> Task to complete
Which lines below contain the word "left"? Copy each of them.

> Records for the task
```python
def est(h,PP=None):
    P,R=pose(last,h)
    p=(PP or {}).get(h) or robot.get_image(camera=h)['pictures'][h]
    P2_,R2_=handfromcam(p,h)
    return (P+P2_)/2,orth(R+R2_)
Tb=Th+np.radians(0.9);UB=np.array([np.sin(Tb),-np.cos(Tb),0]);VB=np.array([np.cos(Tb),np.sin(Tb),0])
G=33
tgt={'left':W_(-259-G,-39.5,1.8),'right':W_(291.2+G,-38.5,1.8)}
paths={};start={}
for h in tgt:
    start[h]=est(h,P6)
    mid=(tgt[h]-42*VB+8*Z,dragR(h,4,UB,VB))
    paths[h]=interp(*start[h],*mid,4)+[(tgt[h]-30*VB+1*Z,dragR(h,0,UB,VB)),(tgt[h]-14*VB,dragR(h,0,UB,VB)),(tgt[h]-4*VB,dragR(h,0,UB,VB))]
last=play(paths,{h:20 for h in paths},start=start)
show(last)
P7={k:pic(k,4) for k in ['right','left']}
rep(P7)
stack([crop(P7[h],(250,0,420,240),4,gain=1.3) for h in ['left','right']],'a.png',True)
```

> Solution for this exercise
tgt={'left':W_(-259-G,-39.5,1.8),'right':W_(291.2+G,-38.5,1.8)}
P7={k:pic(k,4) for k in ['right','left']}
stack([crop(P7[h],(250,0,420,240),4,gain=1.3) for h in ['left','right']],'a.png',True)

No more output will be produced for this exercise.